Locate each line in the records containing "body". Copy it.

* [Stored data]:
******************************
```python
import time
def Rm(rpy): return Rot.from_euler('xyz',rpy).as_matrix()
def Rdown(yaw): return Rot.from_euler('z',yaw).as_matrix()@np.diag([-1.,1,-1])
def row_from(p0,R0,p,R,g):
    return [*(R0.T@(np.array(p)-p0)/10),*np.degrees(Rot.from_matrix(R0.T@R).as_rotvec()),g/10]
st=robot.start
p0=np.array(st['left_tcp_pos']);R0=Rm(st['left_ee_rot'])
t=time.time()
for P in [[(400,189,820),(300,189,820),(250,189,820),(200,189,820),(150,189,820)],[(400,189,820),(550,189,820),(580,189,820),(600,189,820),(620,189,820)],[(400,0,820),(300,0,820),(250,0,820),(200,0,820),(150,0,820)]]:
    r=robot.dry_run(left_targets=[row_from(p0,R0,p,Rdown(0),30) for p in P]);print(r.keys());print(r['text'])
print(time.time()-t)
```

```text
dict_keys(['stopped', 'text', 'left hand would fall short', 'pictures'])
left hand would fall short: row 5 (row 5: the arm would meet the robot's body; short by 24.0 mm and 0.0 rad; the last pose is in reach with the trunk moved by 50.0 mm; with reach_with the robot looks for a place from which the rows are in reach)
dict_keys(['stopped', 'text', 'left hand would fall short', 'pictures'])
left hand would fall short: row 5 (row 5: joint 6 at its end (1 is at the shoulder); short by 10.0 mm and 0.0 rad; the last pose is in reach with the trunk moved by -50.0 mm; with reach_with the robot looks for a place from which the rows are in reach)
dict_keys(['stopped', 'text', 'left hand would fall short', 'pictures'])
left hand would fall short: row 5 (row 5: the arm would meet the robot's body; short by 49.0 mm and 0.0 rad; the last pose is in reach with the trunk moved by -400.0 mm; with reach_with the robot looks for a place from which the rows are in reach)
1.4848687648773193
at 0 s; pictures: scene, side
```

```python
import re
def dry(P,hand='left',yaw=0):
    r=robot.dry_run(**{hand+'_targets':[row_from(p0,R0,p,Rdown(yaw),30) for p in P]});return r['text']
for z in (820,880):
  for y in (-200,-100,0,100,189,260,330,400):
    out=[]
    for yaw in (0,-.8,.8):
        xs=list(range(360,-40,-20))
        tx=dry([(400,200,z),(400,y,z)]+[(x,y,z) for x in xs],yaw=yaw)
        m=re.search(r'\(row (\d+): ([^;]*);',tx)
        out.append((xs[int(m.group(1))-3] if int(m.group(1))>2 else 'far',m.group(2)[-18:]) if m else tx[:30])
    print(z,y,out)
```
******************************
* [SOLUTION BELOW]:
left hand would fall short: row 5 (row 5: the arm would meet the robot's body; short by 24.0 mm and 0.0 rad; the last pose is in reach with the trunk moved by 50.0 mm; with reach_with the robot looks for a place from which the rows are in reach)
left hand would fall short: row 5 (row 5: the arm would meet the robot's body; short by 49.0 mm and 0.0 rad; the last pose is in reach with the trunk moved by -400.0 mm; with reach_with the robot looks for a place from which the rows are in reach)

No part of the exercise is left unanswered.